Partial Sum Minimization of Singular Values Representation on Grassmann Manifolds
This work addresses subspace clustering for data with non-linear manifold structures, such as video analysis, but it is incremental as it builds upon existing low rank representation methods.
The paper tackled subspace clustering for high-dimensional data on Grassmann manifolds by proposing an extended low rank representation model that minimizes partial sums of singular values and integrates a Laplacian penalty, resulting in improved performance over state-of-the-art methods on human action video and scenery datasets.

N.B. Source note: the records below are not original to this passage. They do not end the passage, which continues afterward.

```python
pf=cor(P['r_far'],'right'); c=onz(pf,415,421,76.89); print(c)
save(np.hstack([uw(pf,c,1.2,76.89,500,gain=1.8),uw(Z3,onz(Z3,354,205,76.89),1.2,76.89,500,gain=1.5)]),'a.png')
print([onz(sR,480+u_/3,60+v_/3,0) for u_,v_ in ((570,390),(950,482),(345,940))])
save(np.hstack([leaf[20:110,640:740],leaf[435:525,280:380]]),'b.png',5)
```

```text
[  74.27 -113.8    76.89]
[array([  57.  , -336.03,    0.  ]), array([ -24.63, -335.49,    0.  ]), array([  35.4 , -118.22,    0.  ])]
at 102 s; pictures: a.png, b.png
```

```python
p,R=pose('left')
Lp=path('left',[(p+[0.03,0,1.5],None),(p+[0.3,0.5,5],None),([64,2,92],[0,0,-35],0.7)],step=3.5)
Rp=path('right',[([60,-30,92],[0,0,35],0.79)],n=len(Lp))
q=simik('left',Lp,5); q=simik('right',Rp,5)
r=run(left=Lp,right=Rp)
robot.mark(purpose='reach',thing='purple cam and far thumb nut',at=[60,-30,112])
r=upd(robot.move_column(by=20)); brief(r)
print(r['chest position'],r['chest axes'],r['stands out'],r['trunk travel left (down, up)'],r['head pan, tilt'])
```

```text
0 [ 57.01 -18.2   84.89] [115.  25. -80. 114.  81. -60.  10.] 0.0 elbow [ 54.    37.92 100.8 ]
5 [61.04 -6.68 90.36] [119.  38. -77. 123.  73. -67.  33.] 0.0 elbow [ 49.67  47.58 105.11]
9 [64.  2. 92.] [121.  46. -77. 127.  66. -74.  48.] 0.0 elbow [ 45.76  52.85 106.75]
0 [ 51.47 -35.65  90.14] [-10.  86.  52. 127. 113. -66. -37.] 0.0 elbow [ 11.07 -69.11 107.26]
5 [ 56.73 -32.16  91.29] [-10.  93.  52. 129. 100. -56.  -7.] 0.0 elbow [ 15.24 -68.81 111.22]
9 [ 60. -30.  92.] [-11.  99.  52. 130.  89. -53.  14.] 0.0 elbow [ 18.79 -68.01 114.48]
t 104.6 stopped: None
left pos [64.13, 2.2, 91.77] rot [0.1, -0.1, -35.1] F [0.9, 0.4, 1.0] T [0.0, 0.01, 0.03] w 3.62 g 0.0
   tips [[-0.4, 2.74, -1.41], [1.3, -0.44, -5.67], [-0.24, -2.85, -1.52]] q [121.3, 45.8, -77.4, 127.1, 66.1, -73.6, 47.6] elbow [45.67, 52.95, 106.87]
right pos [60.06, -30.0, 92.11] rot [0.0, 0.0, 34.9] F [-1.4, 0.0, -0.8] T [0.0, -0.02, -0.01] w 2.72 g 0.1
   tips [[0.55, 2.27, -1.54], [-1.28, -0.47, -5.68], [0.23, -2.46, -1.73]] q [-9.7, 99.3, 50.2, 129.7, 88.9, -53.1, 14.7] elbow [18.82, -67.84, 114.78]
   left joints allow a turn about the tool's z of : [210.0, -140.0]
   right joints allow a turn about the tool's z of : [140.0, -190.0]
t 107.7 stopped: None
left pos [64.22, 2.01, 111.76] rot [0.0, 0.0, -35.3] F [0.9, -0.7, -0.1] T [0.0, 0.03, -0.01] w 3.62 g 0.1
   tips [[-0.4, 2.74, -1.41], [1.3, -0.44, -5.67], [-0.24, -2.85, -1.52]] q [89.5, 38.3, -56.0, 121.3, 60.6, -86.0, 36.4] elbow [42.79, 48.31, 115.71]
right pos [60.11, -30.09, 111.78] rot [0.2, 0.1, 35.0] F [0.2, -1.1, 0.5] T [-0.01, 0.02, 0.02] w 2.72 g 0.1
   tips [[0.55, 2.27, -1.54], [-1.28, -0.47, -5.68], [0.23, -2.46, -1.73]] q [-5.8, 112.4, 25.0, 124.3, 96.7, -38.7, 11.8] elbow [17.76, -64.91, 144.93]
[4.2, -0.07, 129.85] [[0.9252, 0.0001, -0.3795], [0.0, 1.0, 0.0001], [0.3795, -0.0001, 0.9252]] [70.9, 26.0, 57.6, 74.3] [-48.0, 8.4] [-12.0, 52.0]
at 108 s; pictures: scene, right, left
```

As a significant subspace clustering method, low rank representation (LRR) has attracted great attention in recent years. To further improve the performance of LRR and extend its applications, there are several issues to be resolved. The nuclear norm in LRR does not sufficiently use the prior knowledge of the rank which is known in many practical problems. The LRR is designed for vectorial data from linear spaces, thus not suitable for high dimensional data with intrinsic non-linear manifold structure. This paper proposes an extended LRR model for manifold-valued Grassmann data which incorporates prior knowledge by minimizing partial sum of singular values instead of the nuclear norm, namely Partial Sum minimization of Singular Values Representation (GPSSVR). The new model not only enforces the global structure of data in low rank, but also retains important information by minimizing only smaller singular values. To further maintain the local structures among Grassmann points, we also integrate the Laplacian penalty with GPSSVR. An effective algorithm is proposed to solve the optimization problem based on the GPSSVR model. The proposed model and algorithms are assessed on some widely used human action video datasets and a real scenery dataset. The experimental results show that the proposed methods obviously outperform other state-of-the-art methods.